Antonia Barradas, a Human Rights Advocacy Advisor, talks about the CHRA Summer School

Updated: May 29

Antonia Barradas, a Human Rights Advocacy Advisor, talks about how a multidisciplinary curriculum is one of the key highlights of the CHRA Summer School

Describe a little about yourself

My name is Antonia Barradas. I am a fully trained lawyer and currently an Advocacy Advisor with a PhD in Justice, Citizenship, Democratisation and Gender Equality. I am the Head of Barradas Direitos Humanos, a Human Rights Advocacy Office in Lisbon, Portugal. We focus on human rights projects and public policy advice as well as corporate social responsibility, gender equality training, human rights advocacy training and educational programmes.

Why did you decide to attend CHRA 2021?

I was approached by a group of victims of the Angola Massacre (May 27th 1977) for my legal perspective. I realised I was less familiar with the advocacy and human rights aspects that were an inherent part of the case and what I needed was a better understanding of the intersection of the three disciplines. The Cinema, Human Rights and Advocacy Summer School was the perfect course to acquire a multidisciplinary interactive perspective between the legal aspect and the documentary and academic parts of my case.

How did you hear of the Summer School?

I am an ex MA graduate in Human Rights and Democratisation at the European Inter-University Centre (EIUC) in Venice, Italy. I have, on occasion, taught sessions at the graduate programme as part of the Cluster of Human Rights Defenders - a seminar on sexual violence in conflict at the Venice School for Human Rights Defenders. I heard about the Summer School through the Global Campus Newsletter. I would have never imagined that a person with a legal background could participate but I joined and it has been an incredibly useful experience for the development of my project as well as to further my career aspirations.

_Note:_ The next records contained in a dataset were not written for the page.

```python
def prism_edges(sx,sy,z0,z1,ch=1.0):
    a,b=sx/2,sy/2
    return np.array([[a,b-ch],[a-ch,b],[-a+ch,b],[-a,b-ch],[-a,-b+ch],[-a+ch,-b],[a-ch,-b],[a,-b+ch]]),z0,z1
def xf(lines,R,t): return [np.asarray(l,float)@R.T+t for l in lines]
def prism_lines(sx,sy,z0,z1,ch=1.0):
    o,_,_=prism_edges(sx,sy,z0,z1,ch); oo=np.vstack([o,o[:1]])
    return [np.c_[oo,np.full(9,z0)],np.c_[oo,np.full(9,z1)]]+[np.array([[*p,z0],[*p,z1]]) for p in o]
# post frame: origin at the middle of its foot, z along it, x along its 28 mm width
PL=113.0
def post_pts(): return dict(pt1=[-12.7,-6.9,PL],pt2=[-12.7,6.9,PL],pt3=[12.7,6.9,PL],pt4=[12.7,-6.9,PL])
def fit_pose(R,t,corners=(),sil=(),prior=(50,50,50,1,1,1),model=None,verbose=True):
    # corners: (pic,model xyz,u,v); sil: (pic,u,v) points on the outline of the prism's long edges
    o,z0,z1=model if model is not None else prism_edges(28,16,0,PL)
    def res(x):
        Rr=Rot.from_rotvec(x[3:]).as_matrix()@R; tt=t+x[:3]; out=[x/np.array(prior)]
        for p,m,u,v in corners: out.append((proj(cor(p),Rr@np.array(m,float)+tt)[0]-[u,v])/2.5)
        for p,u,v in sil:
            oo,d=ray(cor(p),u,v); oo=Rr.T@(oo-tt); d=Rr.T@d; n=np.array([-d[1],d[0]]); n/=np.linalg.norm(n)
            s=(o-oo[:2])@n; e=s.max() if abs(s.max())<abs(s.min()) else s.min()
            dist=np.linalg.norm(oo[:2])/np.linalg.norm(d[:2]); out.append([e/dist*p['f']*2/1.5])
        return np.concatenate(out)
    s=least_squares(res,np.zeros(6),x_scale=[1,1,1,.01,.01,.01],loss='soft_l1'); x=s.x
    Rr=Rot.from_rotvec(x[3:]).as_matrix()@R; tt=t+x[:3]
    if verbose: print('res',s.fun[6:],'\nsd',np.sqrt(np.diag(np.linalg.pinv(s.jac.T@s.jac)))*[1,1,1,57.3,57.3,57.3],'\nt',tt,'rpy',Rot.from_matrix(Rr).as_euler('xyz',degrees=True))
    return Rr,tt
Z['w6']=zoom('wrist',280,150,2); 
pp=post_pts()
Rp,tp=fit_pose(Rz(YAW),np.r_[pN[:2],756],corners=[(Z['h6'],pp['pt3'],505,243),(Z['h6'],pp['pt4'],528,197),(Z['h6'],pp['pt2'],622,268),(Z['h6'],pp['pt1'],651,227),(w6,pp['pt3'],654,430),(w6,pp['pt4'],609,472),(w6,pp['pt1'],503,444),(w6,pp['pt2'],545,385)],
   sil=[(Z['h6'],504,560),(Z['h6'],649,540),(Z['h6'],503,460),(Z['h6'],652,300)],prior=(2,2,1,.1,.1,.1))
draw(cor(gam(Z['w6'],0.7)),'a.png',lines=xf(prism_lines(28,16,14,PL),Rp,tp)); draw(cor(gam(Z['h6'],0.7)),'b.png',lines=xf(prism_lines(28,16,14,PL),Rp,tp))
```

I thoroughly enjoyed the opportunity to expand my professional network and connect with inspiring people.


Describe your experience with the Summer School? What did you enjoy most?

The best part of the course was its intensity and multiformity. Participants from diverse backgrounds with different course objectives were all able to find something that suited their needs due to the mix between the Biennale Film Festival and the different programme activities making the overall experience even more enriching. By attending the lectures, practical workshops, film screenings and discussions with directors from the Film Festival, I learned the importance of advocacy for my project and how vital it is to be able to provide different points of view and alternative means to advocate for my work going forward. It is an experience that I will never forget.

Would you recommend this experience to a friend?

Yes, definitely and in particular for those in the legal field. For me this experience has been very stimulating intellectually, and demanding but also wonderful and enriching.

Were you able to leverage the student network for future professional development?

Due to the intensity of the programme and the fact I was working during the course, I didn’t have much time to socialise with my fellow students. But having said that, I have stayed in touch with a couple of film directors where we consult each other on different projects and this has been extremely beneficial.


What skills and competences do you think you’ve gained throughout the course? Have you used these new skills and competences in your personal or professional development?

Thanks to the diverse programme of activities and the frank feedback from expert lecturers, today I am far more confident in working on matters such as supporting victims and incorporating perspectives from film directors and academics in my legal work. I also have a far greater understanding about advocacy in these contexts.

Where do you see yourself in 10 years?

In 10 years time I see myself retiring on a tropical island. But realistically, I probably see myself continuing to teach and develop the human rights aspects of my work while expanding my work within the charity sector in a leadership position rather than in a more executive role which I hold now.